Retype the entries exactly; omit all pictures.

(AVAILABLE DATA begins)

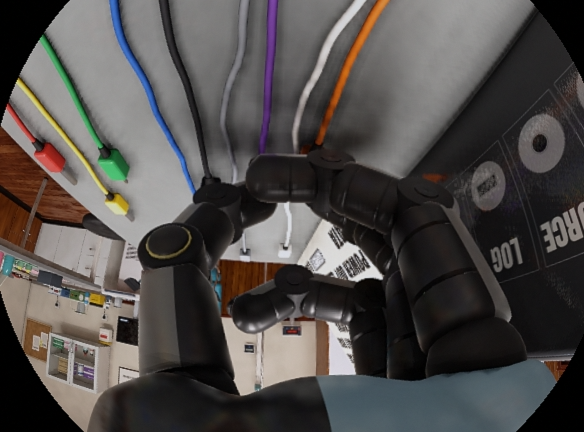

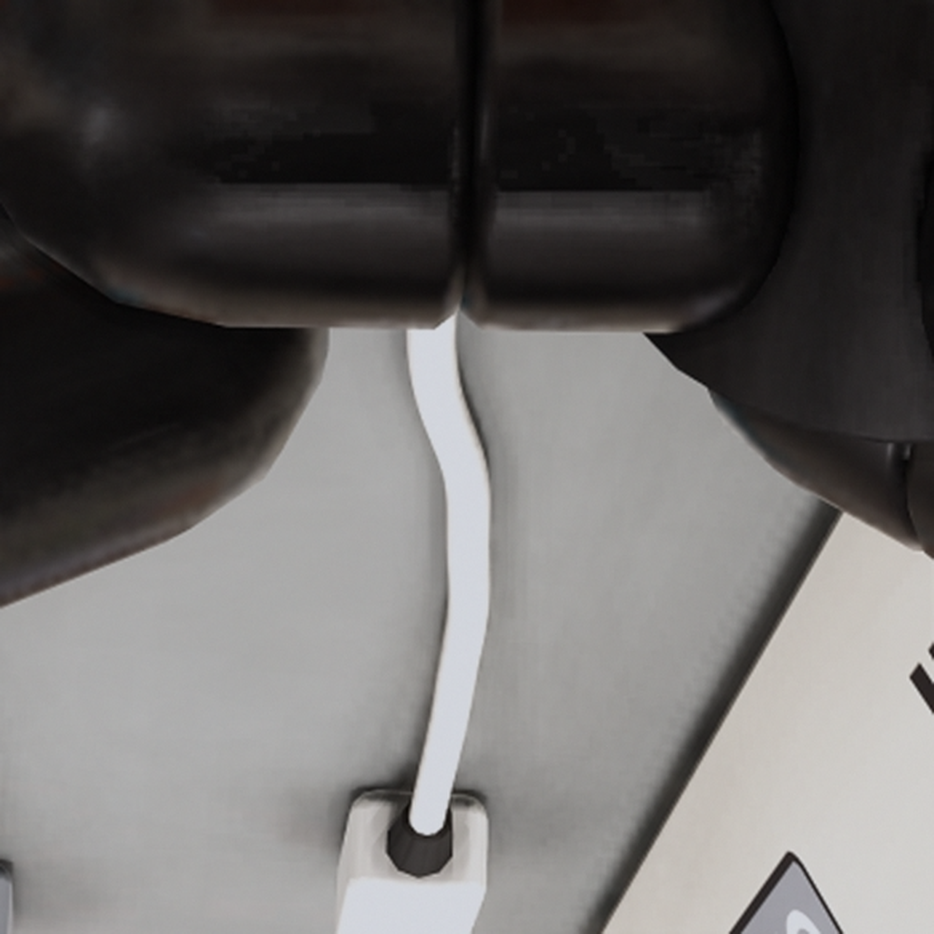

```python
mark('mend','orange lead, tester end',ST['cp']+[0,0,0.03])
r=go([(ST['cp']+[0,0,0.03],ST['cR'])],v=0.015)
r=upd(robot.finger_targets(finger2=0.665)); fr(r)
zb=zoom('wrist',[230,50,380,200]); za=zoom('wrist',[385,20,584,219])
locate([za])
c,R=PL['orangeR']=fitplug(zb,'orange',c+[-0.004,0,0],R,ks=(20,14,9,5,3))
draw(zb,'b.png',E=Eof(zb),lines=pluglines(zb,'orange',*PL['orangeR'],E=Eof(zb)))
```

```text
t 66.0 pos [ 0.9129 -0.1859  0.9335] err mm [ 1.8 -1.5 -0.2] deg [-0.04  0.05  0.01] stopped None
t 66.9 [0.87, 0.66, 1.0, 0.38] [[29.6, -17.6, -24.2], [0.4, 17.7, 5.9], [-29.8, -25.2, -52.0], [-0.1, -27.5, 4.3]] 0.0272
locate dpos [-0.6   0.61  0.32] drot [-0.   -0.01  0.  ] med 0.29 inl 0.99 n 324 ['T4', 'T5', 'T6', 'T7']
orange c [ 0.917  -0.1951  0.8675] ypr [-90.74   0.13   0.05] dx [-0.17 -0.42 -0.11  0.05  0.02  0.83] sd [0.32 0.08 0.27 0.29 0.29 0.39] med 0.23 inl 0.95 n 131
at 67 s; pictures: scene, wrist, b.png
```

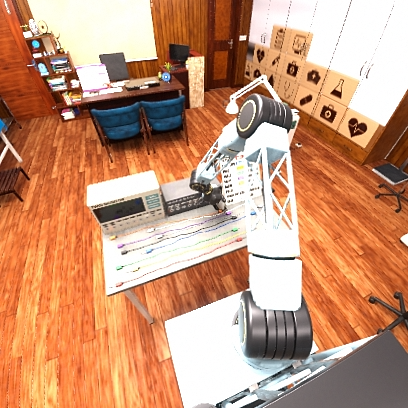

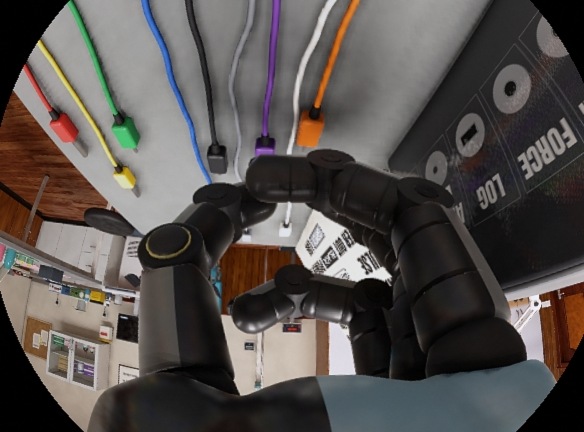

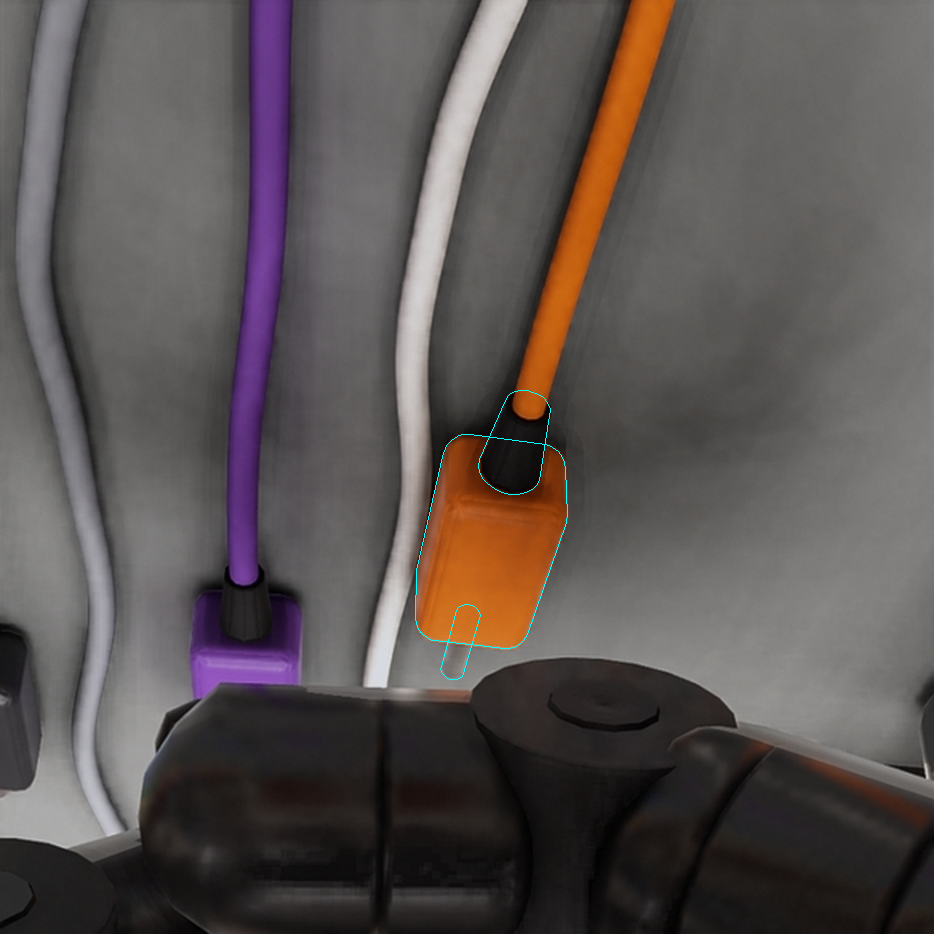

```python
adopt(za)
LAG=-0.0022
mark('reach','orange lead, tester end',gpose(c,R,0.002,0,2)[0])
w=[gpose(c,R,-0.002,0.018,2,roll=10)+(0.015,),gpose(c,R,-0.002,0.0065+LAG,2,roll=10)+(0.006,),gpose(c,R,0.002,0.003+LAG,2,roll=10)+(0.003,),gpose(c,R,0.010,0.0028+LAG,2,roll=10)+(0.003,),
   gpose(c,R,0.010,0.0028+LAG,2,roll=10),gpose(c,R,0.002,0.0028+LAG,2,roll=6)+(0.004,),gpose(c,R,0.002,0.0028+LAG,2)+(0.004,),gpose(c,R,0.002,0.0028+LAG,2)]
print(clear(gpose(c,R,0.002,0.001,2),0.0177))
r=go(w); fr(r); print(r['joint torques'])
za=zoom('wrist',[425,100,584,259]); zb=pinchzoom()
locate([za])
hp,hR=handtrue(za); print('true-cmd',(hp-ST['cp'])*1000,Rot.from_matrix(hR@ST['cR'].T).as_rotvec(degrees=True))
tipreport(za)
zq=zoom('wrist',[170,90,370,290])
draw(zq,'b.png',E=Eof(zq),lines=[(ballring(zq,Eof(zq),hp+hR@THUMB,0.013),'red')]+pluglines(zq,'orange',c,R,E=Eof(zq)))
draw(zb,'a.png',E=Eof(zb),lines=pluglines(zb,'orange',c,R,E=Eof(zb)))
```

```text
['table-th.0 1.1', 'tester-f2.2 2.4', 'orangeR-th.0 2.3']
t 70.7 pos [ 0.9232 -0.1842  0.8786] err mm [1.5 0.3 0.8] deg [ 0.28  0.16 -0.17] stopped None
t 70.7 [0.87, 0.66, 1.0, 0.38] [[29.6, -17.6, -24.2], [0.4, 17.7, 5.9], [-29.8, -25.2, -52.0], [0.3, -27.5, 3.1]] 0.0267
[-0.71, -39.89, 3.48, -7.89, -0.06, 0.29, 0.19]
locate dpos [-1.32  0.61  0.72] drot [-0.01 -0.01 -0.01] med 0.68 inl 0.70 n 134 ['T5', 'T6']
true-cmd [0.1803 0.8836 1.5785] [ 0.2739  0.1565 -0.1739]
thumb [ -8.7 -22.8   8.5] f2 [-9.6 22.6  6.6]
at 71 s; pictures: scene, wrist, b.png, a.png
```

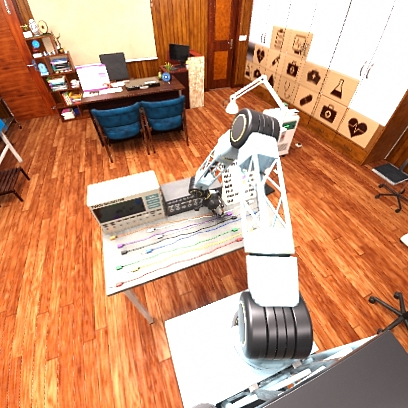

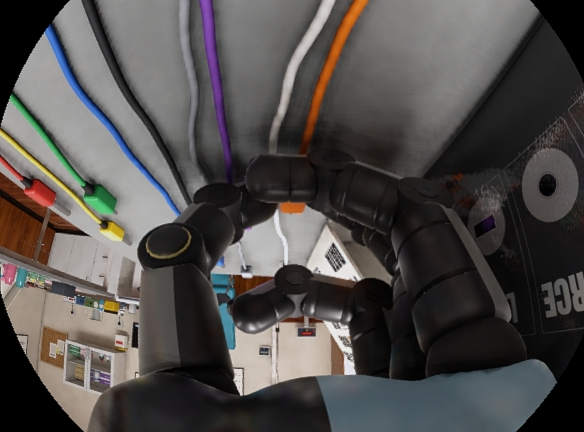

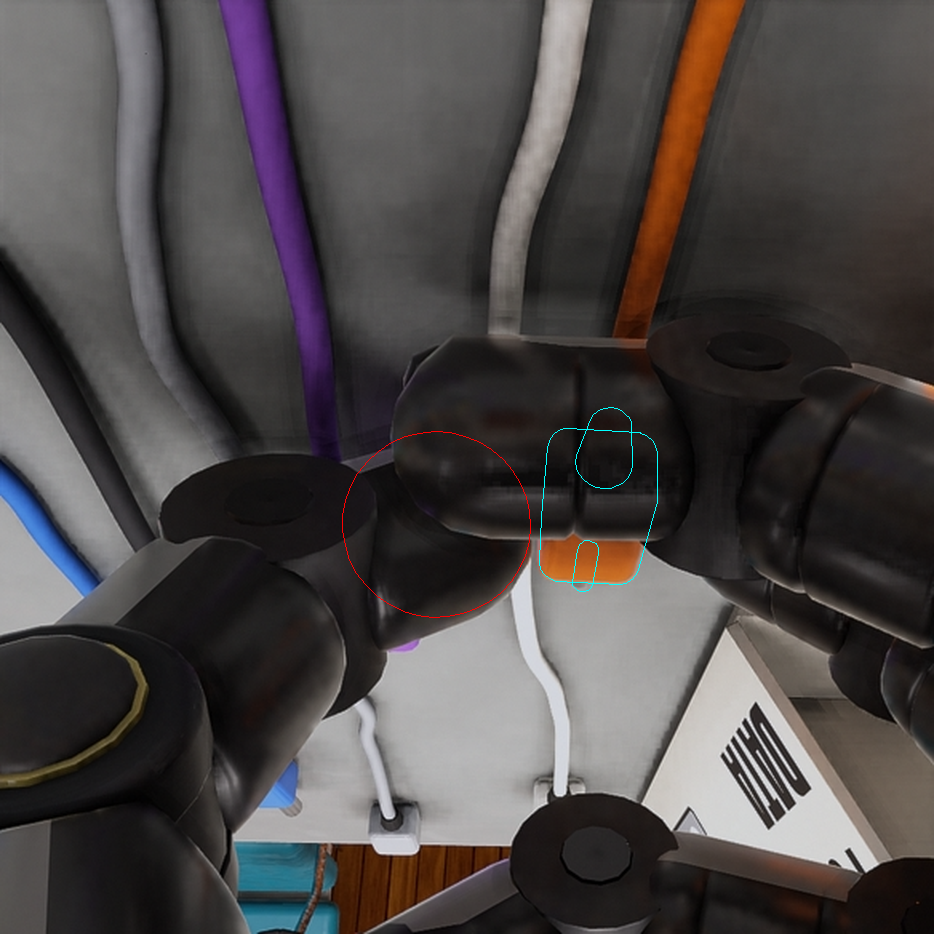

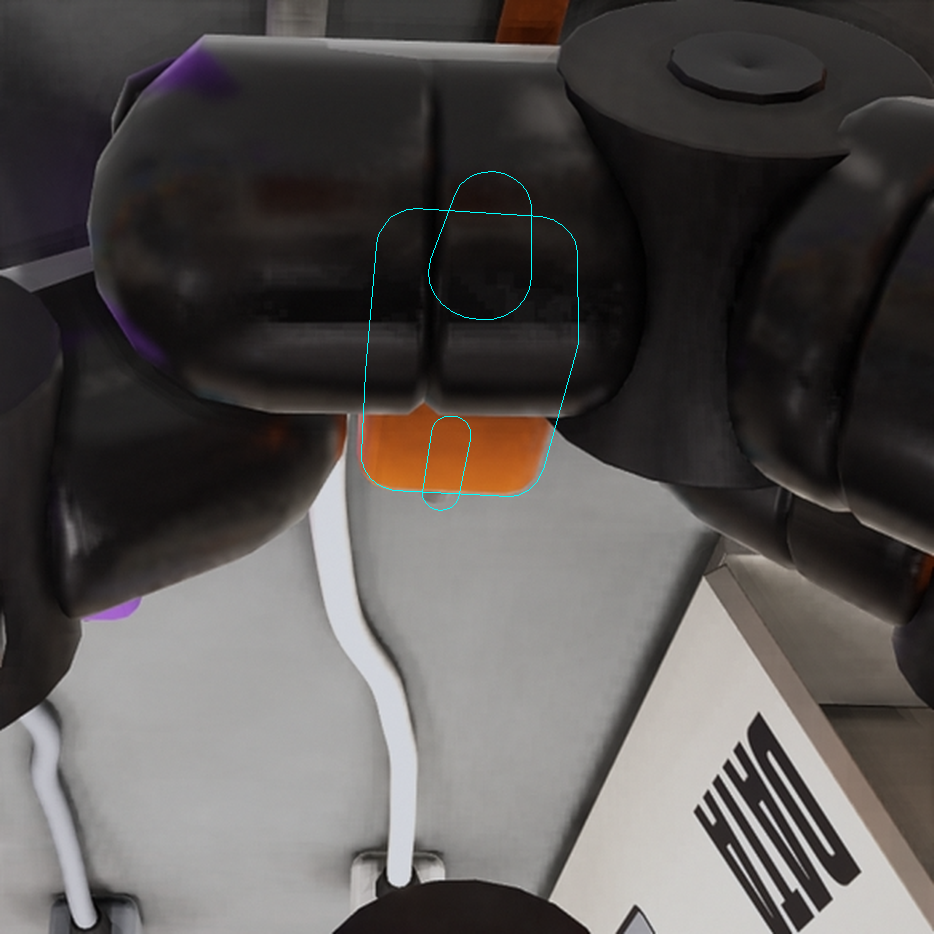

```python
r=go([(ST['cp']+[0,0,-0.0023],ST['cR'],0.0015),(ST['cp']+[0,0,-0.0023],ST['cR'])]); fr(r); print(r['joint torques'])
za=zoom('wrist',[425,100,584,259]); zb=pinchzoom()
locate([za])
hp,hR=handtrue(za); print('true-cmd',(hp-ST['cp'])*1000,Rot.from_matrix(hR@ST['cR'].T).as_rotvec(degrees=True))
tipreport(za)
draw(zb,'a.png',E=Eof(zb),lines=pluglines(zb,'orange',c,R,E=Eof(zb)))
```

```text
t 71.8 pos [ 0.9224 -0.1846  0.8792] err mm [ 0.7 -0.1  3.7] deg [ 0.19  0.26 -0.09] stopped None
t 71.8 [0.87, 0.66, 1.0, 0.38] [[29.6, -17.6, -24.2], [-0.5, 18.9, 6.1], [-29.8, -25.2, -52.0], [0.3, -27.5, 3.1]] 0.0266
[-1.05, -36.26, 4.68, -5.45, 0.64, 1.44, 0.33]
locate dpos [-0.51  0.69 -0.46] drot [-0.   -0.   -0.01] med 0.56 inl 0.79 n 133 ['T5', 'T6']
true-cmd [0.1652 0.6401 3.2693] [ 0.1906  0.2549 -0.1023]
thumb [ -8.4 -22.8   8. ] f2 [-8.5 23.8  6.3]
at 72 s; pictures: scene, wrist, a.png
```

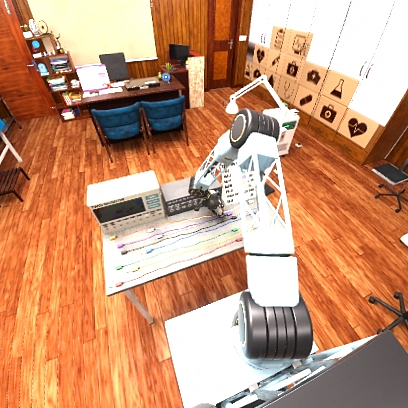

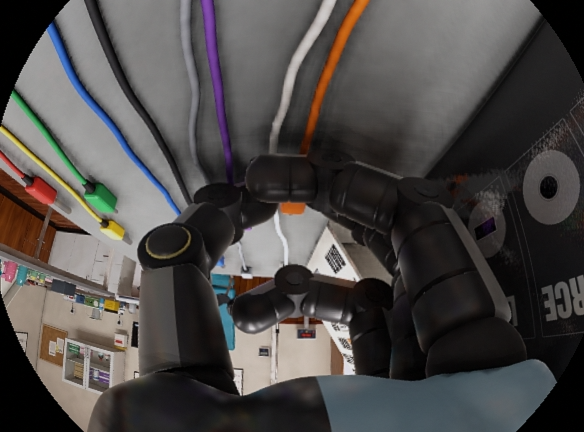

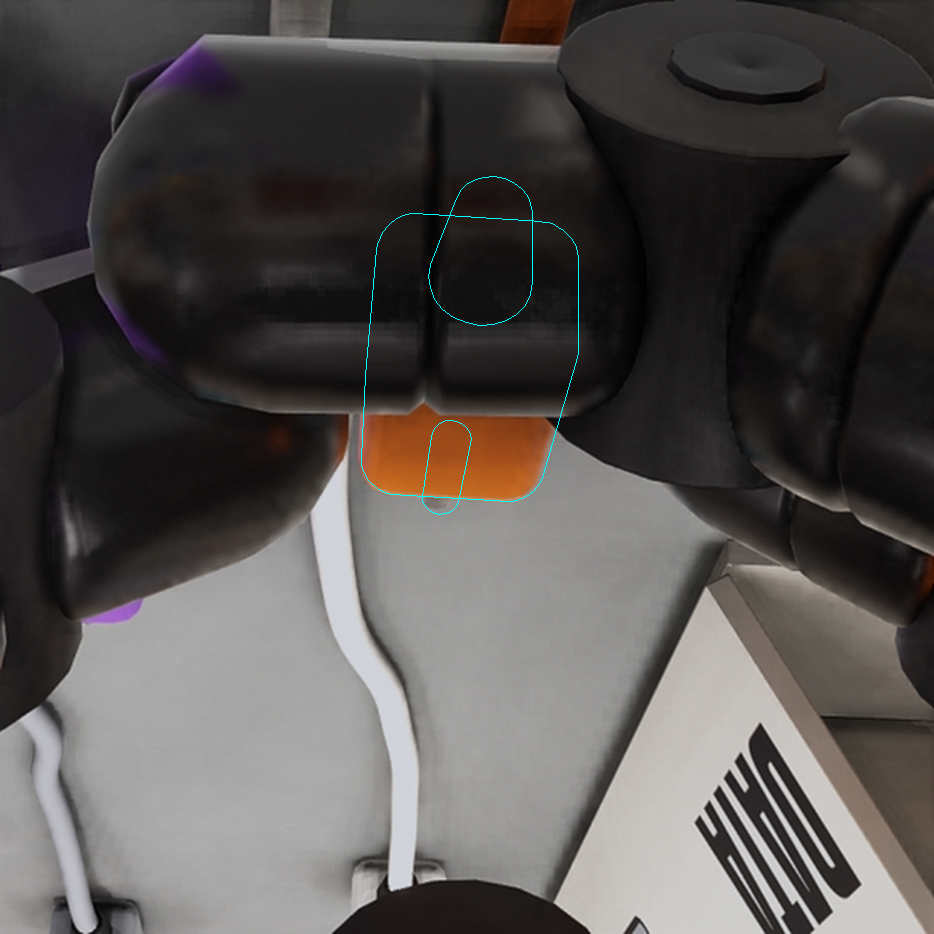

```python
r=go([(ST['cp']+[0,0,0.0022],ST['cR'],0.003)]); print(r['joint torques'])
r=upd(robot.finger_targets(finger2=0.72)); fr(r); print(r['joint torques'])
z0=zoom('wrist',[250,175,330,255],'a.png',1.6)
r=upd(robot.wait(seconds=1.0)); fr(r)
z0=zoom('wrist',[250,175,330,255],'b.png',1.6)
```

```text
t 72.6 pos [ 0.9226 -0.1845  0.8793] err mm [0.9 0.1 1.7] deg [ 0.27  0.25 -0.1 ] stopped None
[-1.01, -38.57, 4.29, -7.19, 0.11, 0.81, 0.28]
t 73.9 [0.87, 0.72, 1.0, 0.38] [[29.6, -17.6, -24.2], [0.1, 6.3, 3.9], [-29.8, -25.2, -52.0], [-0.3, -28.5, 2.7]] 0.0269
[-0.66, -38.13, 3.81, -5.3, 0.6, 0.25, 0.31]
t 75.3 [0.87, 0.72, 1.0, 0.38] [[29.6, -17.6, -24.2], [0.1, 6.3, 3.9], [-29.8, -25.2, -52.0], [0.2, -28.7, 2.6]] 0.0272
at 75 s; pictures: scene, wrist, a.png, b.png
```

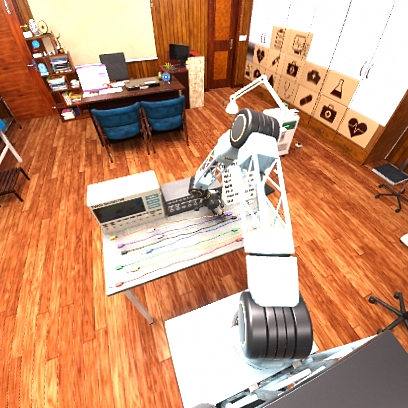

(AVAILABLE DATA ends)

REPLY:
```python
mark('mend','orange lead, tester end',ST['cp']+[0,0,0.03])
r=go([(ST['cp']+[0,0,0.03],ST['cR'])],v=0.015)
r=upd(robot.finger_targets(finger2=0.665)); fr(r)
zb=zoom('wrist',[230,50,380,200]); za=zoom('wrist',[385,20,584,219])
locate([za])
c,R=PL['orangeR']=fitplug(zb,'orange',c+[-0.004,0,0],R,ks=(20,14,9,5,3))
draw(zb,'b.png',E=Eof(zb),lines=pluglines(zb,'orange',*PL['orangeR'],E=Eof(zb)))
```

```text
t 66.0 pos [ 0.9129 -0.1859  0.9335] err mm [ 1.8 -1.5 -0.2] deg [-0.04  0.05  0.01] stopped None
t 66.9 [0.87, 0.66, 1.0, 0.38] [[29.6, -17.6, -24.2], [0.4, 17.7, 5.9], [-29.8, -25.2, -52.0], [-0.1, -27.5, 4.3]] 0.0272
locate dpos [-0.6   0.61  0.32] drot [-0.   -0.01  0.  ] med 0.29 inl 0.99 n 324 ['T4', 'T5', 'T6', 'T7']
orange c [ 0.917  -0.1951  0.8675] ypr [-90.74   0.13   0.05] dx [-0.17 -0.42 -0.11  0.05  0.02  0.83] sd [0.32 0.08 0.27 0.29 0.29 0.39] med 0.23 inl 0.95 n 131
at 67 s; pictures: scene, wrist, b.png
```




```python
adopt(za)
LAG=-0.0022
mark('reach','orange lead, tester end',gpose(c,R,0.002,0,2)[0])
w=[gpose(c,R,-0.002,0.018,2,roll=10)+(0.015,),gpose(c,R,-0.002,0.0065+LAG,2,roll=10)+(0.006,),gpose(c,R,0.002,0.003+LAG,2,roll=10)+(0.003,),gpose(c,R,0.010,0.0028+LAG,2,roll=10)+(0.003,),
   gpose(c,R,0.010,0.0028+LAG,2,roll=10),gpose(c,R,0.002,0.0028+LAG,2,roll=6)+(0.004,),gpose(c,R,0.002,0.0028+LAG,2)+(0.004,),gpose(c,R,0.002,0.0028+LAG,2)]
print(clear(gpose(c,R,0.002,0.001,2),0.0177))
r=go(w); fr(r); print(r['joint torques'])
za=zoom('wrist',[425,100,584,259]); zb=pinchzoom()
locate([za])
hp,hR=handtrue(za); print('true-cmd',(hp-ST['cp'])*1000,Rot.from_matrix(hR@ST['cR'].T).as_rotvec(degrees=True))
tipreport(za)
zq=zoom('wrist',[170,90,370,290])
draw(zq,'b.png',E=Eof(zq),lines=[(ballring(zq,Eof(zq),hp+hR@THUMB,0.013),'red')]+pluglines(zq,'orange',c,R,E=Eof(zq)))
draw(zb,'a.png',E=Eof(zb),lines=pluglines(zb,'orange',c,R,E=Eof(zb)))
```

```text
['table-th.0 1.1', 'tester-f2.2 2.4', 'orangeR-th.0 2.3']
t 70.7 pos [ 0.9232 -0.1842  0.8786] err mm [1.5 0.3 0.8] deg [ 0.28  0.16 -0.17] stopped None
t 70.7 [0.87, 0.66, 1.0, 0.38] [[29.6, -17.6, -24.2], [0.4, 17.7, 5.9], [-29.8, -25.2, -52.0], [0.3, -27.5, 3.1]] 0.0267
[-0.71, -39.89, 3.48, -7.89, -0.06, 0.29, 0.19]
locate dpos [-1.32  0.61  0.72] drot [-0.01 -0.01 -0.01] med 0.68 inl 0.70 n 134 ['T5', 'T6']
true-cmd [0.1803 0.8836 1.5785] [ 0.2739  0.1565 -0.1739]
thumb [ -8.7 -22.8   8.5] f2 [-9.6 22.6  6.6]
at 71 s; pictures: scene, wrist, b.png, a.png
```





```python
r=go([(ST['cp']+[0,0,-0.0023],ST['cR'],0.0015),(ST['cp']+[0,0,-0.0023],ST['cR'])]); fr(r); print(r['joint torques'])
za=zoom('wrist',[425,100,584,259]); zb=pinchzoom()
locate([za])
hp,hR=handtrue(za); print('true-cmd',(hp-ST['cp'])*1000,Rot.from_matrix(hR@ST['cR'].T).as_rotvec(degrees=True))
tipreport(za)
draw(zb,'a.png',E=Eof(zb),lines=pluglines(zb,'orange',c,R,E=Eof(zb)))
```

```text
t 71.8 pos [ 0.9224 -0.1846  0.8792] err mm [ 0.7 -0.1  3.7] deg [ 0.19  0.26 -0.09] stopped None
t 71.8 [0.87, 0.66, 1.0, 0.38] [[29.6, -17.6, -24.2], [-0.5, 18.9, 6.1], [-29.8, -25.2, -52.0], [0.3, -27.5, 3.1]] 0.0266
[-1.05, -36.26, 4.68, -5.45, 0.64, 1.44, 0.33]
locate dpos [-0.51  0.69 -0.46] drot [-0.   -0.   -0.01] med 0.56 inl 0.79 n 133 ['T5', 'T6']
true-cmd [0.1652 0.6401 3.2693] [ 0.1906  0.2549 -0.1023]
thumb [ -8.4 -22.8   8. ] f2 [-8.5 23.8  6.3]
at 72 s; pictures: scene, wrist, a.png
```




```python
r=go([(ST['cp']+[0,0,0.0022],ST['cR'],0.003)]); print(r['joint torques'])
r=upd(robot.finger_targets(finger2=0.72)); fr(r); print(r['joint torques'])
z0=zoom('wrist',[250,175,330,255],'a.png',1.6)
r=upd(robot.wait(seconds=1.0)); fr(r)
z0=zoom('wrist',[250,175,330,255],'b.png',1.6)
```

```text
t 72.6 pos [ 0.9226 -0.1845  0.8793] err mm [0.9 0.1 1.7] deg [ 0.27  0.25 -0.1 ] stopped None
[-1.01, -38.57, 4.29, -7.19, 0.11, 0.81, 0.28]
t 73.9 [0.87, 0.72, 1.0, 0.38] [[29.6, -17.6, -24.2], [0.1, 6.3, 3.9], [-29.8, -25.2, -52.0], [-0.3, -28.5, 2.7]] 0.0269
[-0.66, -38.13, 3.81, -5.3, 0.6, 0.25, 0.31]
t 75.3 [0.87, 0.72, 1.0, 0.38] [[29.6, -17.6, -24.2], [0.1, 6.3, 3.9], [-29.8, -25.2, -52.0], [0.2, -28.7, 2.6]] 0.0272
at 75 s; pictures: scene, wrist, a.png, b.png
```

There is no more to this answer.